Cardwell midge orchid

Scientific classification
- Kingdom: Plantae
- Clade: Tracheophytes
- Clade: Angiosperms
- Clade: Monocots
- Order: Asparagales
- Family: Orchidaceae
- Subfamily: Orchidoideae
- Tribe: Diurideae
- Genus: Genoplesium
- Species: G. tectum
- Binomial name: Genoplesium tectum D.L.Jones
- Synonyms: Corunastylis tecta (D.L.Jones) D.L.Jones & M.A.Clem.

= Genoplesium tectum =

- Genus: Genoplesium
- Species: tectum
- Authority: D.L.Jones
- Synonyms: Corunastylis tecta (D.L.Jones) D.L.Jones & M.A.Clem.

Species of orchid

Genoplesium tectum, commonly known as the Cardwell midge orchid, is a small terrestrial orchid endemic to a small area in north-eastern Queensland. It has a single thin leaf fused to the flowering stem and up to thirty light red flowers with a dark reddish-black, hairy labellum.

==Description==
Genoplesium tectum is a terrestrial, perennial, deciduous, herb with an underground tuber and a single thin leaf with a reddish base and 150-300 mm long, fused to the flowering stem with the free part 10-20 mm long. Between five and thirty flowers are well spaced along a flowering stem 40-50 mm long, reaching to a height 200-400 mm. The flowers lean downwards, are light red, about 5 mm long and 4 mm wide. As with others in the genus, the flowers are inverted so that the labellum is above the column rather than below it.
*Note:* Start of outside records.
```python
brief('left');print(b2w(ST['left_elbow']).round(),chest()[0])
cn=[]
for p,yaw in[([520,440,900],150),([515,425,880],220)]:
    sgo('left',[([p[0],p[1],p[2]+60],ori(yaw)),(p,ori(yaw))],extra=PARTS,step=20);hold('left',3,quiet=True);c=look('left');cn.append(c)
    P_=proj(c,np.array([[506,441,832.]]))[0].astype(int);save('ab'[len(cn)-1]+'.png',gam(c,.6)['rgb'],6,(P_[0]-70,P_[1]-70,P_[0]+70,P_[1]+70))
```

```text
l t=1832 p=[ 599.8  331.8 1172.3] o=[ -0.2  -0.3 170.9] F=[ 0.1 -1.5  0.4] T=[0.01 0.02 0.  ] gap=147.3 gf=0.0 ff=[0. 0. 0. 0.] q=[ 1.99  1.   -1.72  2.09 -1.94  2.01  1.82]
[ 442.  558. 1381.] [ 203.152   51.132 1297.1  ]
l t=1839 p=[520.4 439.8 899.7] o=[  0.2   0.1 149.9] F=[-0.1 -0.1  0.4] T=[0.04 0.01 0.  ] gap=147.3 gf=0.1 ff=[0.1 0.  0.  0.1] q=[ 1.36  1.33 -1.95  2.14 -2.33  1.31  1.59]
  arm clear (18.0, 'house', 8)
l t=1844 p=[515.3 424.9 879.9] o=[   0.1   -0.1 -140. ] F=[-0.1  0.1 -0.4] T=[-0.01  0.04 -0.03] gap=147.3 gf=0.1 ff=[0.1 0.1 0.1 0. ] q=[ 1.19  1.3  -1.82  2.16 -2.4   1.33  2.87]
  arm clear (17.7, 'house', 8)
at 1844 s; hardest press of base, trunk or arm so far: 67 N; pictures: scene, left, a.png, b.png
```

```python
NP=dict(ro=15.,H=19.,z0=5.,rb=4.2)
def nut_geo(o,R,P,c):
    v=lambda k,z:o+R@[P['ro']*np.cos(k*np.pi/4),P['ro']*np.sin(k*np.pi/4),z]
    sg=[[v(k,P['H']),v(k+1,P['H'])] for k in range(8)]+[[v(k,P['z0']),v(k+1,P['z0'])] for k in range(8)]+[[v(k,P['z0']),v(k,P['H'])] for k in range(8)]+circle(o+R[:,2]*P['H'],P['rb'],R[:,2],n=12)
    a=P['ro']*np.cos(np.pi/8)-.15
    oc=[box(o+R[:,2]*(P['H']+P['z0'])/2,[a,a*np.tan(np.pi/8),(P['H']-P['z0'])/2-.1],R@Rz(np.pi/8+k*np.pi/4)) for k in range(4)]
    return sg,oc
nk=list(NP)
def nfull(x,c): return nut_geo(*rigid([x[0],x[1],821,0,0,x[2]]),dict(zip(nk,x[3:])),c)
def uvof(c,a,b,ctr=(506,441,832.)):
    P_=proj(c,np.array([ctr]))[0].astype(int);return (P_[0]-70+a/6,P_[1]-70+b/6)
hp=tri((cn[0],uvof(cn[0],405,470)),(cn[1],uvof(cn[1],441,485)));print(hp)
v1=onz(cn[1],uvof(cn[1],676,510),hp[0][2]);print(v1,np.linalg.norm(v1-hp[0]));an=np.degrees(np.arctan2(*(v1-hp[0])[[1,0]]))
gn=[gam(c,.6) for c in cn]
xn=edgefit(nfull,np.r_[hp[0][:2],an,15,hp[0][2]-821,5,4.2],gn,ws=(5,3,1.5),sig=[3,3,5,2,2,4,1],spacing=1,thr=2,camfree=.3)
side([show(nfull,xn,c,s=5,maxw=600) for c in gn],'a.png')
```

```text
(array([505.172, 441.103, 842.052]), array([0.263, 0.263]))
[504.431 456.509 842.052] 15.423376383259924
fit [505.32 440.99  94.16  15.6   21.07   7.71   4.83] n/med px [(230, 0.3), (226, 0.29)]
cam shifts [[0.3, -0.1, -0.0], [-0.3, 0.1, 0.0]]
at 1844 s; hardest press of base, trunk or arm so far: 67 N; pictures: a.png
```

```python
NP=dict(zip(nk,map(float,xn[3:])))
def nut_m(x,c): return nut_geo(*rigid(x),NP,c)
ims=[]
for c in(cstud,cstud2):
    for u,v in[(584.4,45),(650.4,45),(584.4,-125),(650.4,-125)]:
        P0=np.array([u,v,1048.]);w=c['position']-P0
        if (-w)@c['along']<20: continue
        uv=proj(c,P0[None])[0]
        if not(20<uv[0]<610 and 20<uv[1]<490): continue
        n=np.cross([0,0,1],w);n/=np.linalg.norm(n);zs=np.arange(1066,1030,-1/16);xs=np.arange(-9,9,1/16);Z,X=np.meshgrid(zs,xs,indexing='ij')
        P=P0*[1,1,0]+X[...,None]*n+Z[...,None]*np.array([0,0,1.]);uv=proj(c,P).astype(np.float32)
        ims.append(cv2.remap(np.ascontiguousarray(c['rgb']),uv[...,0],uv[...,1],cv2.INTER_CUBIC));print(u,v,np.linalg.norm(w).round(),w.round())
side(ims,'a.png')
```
The dorsal sepal is broadly egg-shaped, about 3 mm long, 2 mm wide and light reddish with prominent reddish-black bands. The lateral sepals are linear to lance-shaped, about 3.5 mm long, 1 mm wide, have a small gland on their tips and spread widely apart from each other. The petals are narrow egg-shaped, about 2.5 mm long and 1 mm wide with dark reddish bands. The labellum is elliptic to egg-shaped with the narrower end towards the base, about 5 mm long, 2.5 mm wide with its edges densely covered with short, purplish hairs. There is a dark reddish-black callus in the centre of the labellum and extending almost to its tip. Flowering occurs from November to March.

==Taxonomy and naming==
Genoplesium tectum was first formally described in 1991 by David Jones and the description was published in Australian Orchid Research. In 2002, David Jones and Mark Clements changed the name to Corunastylis tecta but the change is not accepted by the Australian Plant Census. The specific epithet (tectum) is a Latin word meaning "covered", "concealed" or "secret", referring to the dense vegetation usually concealing this orchid.

==Distribution and habitat==
The Cardwell midge orchid grows with dense sedges and grass in woodland and is only known from an area south of Cardwell.